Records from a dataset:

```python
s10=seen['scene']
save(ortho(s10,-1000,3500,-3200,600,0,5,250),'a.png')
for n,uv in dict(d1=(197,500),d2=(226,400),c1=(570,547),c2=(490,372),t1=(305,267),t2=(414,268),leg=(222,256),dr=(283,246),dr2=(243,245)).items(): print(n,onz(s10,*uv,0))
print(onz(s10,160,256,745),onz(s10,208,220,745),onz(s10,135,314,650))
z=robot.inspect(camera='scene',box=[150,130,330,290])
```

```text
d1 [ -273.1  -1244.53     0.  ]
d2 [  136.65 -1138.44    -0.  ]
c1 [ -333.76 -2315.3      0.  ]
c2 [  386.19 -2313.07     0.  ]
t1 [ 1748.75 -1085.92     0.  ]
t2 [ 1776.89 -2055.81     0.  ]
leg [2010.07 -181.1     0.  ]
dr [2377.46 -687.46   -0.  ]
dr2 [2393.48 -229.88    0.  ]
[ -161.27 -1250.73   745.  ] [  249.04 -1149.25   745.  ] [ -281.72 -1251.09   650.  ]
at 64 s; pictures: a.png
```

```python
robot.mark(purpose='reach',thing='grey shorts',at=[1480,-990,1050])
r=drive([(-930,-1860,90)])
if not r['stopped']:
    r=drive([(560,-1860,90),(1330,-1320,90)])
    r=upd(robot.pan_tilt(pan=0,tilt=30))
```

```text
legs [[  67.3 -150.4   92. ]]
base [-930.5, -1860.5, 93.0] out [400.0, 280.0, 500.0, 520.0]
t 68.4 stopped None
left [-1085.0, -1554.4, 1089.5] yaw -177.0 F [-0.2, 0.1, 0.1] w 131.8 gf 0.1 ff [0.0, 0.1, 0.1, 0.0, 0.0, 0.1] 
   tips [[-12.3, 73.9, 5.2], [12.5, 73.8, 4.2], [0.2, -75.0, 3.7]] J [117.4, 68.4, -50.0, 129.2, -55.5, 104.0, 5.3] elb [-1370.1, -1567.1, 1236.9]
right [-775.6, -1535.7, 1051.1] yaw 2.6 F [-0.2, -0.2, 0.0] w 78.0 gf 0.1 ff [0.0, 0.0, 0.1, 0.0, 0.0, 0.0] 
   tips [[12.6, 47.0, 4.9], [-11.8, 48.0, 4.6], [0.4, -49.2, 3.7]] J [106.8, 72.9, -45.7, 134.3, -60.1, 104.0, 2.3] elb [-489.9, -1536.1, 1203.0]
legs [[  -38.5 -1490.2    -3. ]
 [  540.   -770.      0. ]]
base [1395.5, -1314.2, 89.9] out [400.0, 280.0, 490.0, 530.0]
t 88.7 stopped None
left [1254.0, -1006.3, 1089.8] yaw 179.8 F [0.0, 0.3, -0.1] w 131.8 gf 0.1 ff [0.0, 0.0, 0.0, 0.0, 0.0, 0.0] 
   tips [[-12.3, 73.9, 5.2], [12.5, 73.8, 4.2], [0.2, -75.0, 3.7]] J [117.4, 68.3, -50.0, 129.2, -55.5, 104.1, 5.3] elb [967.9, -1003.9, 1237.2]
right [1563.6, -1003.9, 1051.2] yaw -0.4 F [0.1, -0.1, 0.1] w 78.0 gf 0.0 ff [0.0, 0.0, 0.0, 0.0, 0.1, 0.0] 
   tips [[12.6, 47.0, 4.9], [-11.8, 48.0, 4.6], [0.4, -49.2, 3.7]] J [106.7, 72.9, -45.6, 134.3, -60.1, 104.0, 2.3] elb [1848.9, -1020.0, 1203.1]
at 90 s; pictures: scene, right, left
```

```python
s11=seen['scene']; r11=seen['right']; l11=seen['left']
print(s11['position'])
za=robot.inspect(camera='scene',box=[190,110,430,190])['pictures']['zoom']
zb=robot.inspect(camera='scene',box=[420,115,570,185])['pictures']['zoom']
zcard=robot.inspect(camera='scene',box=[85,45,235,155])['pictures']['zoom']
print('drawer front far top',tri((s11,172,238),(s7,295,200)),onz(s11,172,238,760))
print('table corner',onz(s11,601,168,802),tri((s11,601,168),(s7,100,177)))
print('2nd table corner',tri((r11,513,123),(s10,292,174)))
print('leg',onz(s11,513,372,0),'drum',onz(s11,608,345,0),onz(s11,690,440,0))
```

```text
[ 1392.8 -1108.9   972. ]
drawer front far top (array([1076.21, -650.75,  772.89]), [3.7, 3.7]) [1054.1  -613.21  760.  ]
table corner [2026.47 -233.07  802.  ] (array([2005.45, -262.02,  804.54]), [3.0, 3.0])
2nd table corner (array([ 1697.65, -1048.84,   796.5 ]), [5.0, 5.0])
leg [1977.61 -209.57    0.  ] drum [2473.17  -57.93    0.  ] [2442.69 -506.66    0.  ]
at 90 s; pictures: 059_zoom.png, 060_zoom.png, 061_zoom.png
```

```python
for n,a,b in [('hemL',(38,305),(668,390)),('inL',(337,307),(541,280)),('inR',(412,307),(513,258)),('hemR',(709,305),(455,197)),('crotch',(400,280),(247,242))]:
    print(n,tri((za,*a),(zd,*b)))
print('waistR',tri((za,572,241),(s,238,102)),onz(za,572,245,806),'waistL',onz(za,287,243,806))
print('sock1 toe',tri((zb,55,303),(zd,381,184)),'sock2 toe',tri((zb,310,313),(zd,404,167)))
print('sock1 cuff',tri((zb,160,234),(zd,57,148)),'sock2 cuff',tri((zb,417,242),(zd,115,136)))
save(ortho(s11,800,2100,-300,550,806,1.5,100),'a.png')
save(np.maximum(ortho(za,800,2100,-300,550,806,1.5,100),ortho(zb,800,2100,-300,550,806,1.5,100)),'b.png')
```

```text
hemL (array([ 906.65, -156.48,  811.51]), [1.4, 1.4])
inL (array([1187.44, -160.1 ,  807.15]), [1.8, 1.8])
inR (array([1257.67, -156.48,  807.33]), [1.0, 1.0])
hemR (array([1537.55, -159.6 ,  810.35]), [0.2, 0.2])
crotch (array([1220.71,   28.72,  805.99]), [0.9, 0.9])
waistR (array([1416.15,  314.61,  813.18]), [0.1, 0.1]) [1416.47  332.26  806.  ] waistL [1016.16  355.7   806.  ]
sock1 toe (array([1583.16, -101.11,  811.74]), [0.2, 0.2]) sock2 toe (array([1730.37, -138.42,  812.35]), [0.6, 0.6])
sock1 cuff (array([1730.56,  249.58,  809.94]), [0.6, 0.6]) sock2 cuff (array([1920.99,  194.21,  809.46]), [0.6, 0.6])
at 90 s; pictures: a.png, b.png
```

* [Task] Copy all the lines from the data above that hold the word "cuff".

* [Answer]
print('sock1 cuff',tri((zb,160,234),(zd,57,148)),'sock2 cuff',tri((zb,417,242),(zd,115,136)))
sock1 cuff (array([1730.56,  249.58,  809.94]), [0.6, 0.6]) sock2 cuff (array([1920.99,  194.21,  809.46]), [0.6, 0.6])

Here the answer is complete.